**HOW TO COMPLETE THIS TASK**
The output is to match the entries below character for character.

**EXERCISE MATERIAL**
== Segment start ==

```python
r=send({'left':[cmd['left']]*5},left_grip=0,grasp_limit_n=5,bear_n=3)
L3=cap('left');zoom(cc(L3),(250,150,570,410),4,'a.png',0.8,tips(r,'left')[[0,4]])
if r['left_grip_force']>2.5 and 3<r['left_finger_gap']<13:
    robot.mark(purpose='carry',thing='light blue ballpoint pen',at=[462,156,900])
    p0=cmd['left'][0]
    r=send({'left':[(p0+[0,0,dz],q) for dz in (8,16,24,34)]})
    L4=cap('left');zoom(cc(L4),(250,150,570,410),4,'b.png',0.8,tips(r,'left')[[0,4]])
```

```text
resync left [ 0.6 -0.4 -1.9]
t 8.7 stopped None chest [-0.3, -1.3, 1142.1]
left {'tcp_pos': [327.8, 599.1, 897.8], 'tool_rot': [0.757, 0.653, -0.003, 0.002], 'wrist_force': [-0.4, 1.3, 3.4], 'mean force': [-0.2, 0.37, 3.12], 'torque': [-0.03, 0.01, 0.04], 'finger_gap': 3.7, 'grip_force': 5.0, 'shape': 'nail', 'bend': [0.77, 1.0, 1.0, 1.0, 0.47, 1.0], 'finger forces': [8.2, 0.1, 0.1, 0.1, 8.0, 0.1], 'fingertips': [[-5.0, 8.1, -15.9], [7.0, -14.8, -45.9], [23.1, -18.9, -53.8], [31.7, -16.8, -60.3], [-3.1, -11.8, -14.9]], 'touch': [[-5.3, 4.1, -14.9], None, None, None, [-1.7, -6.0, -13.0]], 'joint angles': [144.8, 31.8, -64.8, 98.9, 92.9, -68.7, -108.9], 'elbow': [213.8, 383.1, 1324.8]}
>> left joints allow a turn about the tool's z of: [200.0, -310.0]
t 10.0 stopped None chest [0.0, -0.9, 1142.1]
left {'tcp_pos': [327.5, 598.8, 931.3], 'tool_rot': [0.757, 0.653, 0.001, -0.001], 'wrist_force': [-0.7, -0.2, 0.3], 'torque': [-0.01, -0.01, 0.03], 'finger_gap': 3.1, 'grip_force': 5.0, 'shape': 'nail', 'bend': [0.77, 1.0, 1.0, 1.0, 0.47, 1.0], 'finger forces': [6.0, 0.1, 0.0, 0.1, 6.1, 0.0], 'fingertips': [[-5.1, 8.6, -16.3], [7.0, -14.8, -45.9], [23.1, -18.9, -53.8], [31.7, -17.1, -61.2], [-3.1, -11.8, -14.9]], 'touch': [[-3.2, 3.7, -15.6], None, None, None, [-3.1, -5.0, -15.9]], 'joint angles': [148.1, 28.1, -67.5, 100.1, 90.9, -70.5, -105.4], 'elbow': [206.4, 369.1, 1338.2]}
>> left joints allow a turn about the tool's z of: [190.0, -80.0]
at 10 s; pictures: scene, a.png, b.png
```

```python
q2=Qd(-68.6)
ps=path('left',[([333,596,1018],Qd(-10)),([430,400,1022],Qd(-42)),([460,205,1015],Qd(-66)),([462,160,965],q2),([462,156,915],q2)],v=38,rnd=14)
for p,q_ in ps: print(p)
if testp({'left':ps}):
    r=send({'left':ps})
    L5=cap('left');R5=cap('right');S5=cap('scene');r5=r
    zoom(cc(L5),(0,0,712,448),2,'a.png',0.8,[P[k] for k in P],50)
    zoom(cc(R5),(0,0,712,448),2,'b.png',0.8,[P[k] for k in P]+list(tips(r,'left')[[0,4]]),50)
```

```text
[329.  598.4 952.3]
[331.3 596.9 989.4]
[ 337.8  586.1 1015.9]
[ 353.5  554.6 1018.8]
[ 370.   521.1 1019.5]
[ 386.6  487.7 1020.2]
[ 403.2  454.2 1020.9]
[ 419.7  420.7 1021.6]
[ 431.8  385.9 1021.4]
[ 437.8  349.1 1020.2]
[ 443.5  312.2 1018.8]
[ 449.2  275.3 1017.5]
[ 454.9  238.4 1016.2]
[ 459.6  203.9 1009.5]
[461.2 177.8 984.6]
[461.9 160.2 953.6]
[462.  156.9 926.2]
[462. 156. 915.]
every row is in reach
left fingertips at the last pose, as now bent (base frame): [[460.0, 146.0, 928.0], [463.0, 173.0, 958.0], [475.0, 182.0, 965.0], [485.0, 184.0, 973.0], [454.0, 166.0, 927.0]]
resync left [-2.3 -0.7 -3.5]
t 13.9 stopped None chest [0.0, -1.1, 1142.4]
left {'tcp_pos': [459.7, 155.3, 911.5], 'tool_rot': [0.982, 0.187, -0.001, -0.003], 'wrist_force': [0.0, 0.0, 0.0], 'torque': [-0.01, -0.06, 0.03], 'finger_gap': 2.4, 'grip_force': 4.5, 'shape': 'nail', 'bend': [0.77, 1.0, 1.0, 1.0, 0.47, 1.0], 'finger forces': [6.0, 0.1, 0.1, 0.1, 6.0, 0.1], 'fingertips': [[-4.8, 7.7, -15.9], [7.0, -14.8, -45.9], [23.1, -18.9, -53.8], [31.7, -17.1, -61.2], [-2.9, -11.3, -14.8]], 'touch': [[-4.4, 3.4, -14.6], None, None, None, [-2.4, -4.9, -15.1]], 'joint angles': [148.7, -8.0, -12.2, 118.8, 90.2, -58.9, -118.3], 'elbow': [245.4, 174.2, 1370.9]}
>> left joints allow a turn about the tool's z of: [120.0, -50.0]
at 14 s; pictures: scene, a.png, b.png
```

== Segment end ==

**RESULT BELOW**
```python
r=send({'left':[cmd['left']]*5},left_grip=0,grasp_limit_n=5,bear_n=3)
L3=cap('left');zoom(cc(L3),(250,150,570,410),4,'a.png',0.8,tips(r,'left')[[0,4]])
if r['left_grip_force']>2.5 and 3<r['left_finger_gap']<13:
    robot.mark(purpose='carry',thing='light blue ballpoint pen',at=[462,156,900])
    p0=cmd['left'][0]
    r=send({'left':[(p0+[0,0,dz],q) for dz in (8,16,24,34)]})
    L4=cap('left');zoom(cc(L4),(250,150,570,410),4,'b.png',0.8,tips(r,'left')[[0,4]])
```

```text
resync left [ 0.6 -0.4 -1.9]
t 8.7 stopped None chest [-0.3, -1.3, 1142.1]
left {'tcp_pos': [327.8, 599.1, 897.8], 'tool_rot': [0.757, 0.653, -0.003, 0.002], 'wrist_force': [-0.4, 1.3, 3.4], 'mean force': [-0.2, 0.37, 3.12], 'torque': [-0.03, 0.01, 0.04], 'finger_gap': 3.7, 'grip_force': 5.0, 'shape': 'nail', 'bend': [0.77, 1.0, 1.0, 1.0, 0.47, 1.0], 'finger forces': [8.2, 0.1, 0.1, 0.1, 8.0, 0.1], 'fingertips': [[-5.0, 8.1, -15.9], [7.0, -14.8, -45.9], [23.1, -18.9, -53.8], [31.7, -16.8, -60.3], [-3.1, -11.8, -14.9]], 'touch': [[-5.3, 4.1, -14.9], None, None, None, [-1.7, -6.0, -13.0]], 'joint angles': [144.8, 31.8, -64.8, 98.9, 92.9, -68.7, -108.9], 'elbow': [213.8, 383.1, 1324.8]}
>> left joints allow a turn about the tool's z of: [200.0, -310.0]
t 10.0 stopped None chest [0.0, -0.9, 1142.1]
left {'tcp_pos': [327.5, 598.8, 931.3], 'tool_rot': [0.757, 0.653, 0.001, -0.001], 'wrist_force': [-0.7, -0.2, 0.3], 'torque': [-0.01, -0.01, 0.03], 'finger_gap': 3.1, 'grip_force': 5.0, 'shape': 'nail', 'bend': [0.77, 1.0, 1.0, 1.0, 0.47, 1.0], 'finger forces': [6.0, 0.1, 0.0, 0.1, 6.1, 0.0], 'fingertips': [[-5.1, 8.6, -16.3], [7.0, -14.8, -45.9], [23.1, -18.9, -53.8], [31.7, -17.1, -61.2], [-3.1, -11.8, -14.9]], 'touch': [[-3.2, 3.7, -15.6], None, None, None, [-3.1, -5.0, -15.9]], 'joint angles': [148.1, 28.1, -67.5, 100.1, 90.9, -70.5, -105.4], 'elbow': [206.4, 369.1, 1338.2]}
>> left joints allow a turn about the tool's z of: [190.0, -80.0]
at 10 s; pictures: scene, a.png, b.png
```

```python
q2=Qd(-68.6)
ps=path('left',[([333,596,1018],Qd(-10)),([430,400,1022],Qd(-42)),([460,205,1015],Qd(-66)),([462,160,965],q2),([462,156,915],q2)],v=38,rnd=14)
for p,q_ in ps: print(p)
if testp({'left':ps}):
    r=send({'left':ps})
    L5=cap('left');R5=cap('right');S5=cap('scene');r5=r
    zoom(cc(L5),(0,0,712,448),2,'a.png',0.8,[P[k] for k in P],50)
    zoom(cc(R5),(0,0,712,448),2,'b.png',0.8,[P[k] for k in P]+list(tips(r,'left')[[0,4]]),50)
```

```text
[329.  598.4 952.3]
[331.3 596.9 989.4]
[ 337.8  586.1 1015.9]
[ 353.5  554.6 1018.8]
[ 370.   521.1 1019.5]
[ 386.6  487.7 1020.2]
[ 403.2  454.2 1020.9]
[ 419.7  420.7 1021.6]
[ 431.8  385.9 1021.4]
[ 437.8  349.1 1020.2]
[ 443.5  312.2 1018.8]
[ 449.2  275.3 1017.5]
[ 454.9  238.4 1016.2]
[ 459.6  203.9 1009.5]
[461.2 177.8 984.6]
[461.9 160.2 953.6]
[462.  156.9 926.2]
[462. 156. 915.]
every row is in reach
left fingertips at the last pose, as now bent (base frame): [[460.0, 146.0, 928.0], [463.0, 173.0, 958.0], [475.0, 182.0, 965.0], [485.0, 184.0, 973.0], [454.0, 166.0, 927.0]]
resync left [-2.3 -0.7 -3.5]
t 13.9 stopped None chest [0.0, -1.1, 1142.4]
left {'tcp_pos': [459.7, 155.3, 911.5], 'tool_rot': [0.982, 0.187, -0.001, -0.003], 'wrist_force': [0.0, 0.0, 0.0], 'torque': [-0.01, -0.06, 0.03], 'finger_gap': 2.4, 'grip_force': 4.5, 'shape': 'nail', 'bend': [0.77, 1.0, 1.0, 1.0, 0.47, 1.0], 'finger forces': [6.0, 0.1, 0.1, 0.1, 6.0, 0.1], 'fingertips': [[-4.8, 7.7, -15.9], [7.0, -14.8, -45.9], [23.1, -18.9, -53.8], [31.7, -17.1, -61.2], [-2.9, -11.3, -14.8]], 'touch': [[-4.4, 3.4, -14.6], None, None, None, [-2.4, -4.9, -15.1]], 'joint angles': [148.7, -8.0, -12.2, 118.8, 90.2, -58.9, -118.3], 'elbow': [245.4, 174.2, 1370.9]}
>> left joints allow a turn about the tool's z of: [120.0, -50.0]
at 14 s; pictures: scene, a.png, b.png
```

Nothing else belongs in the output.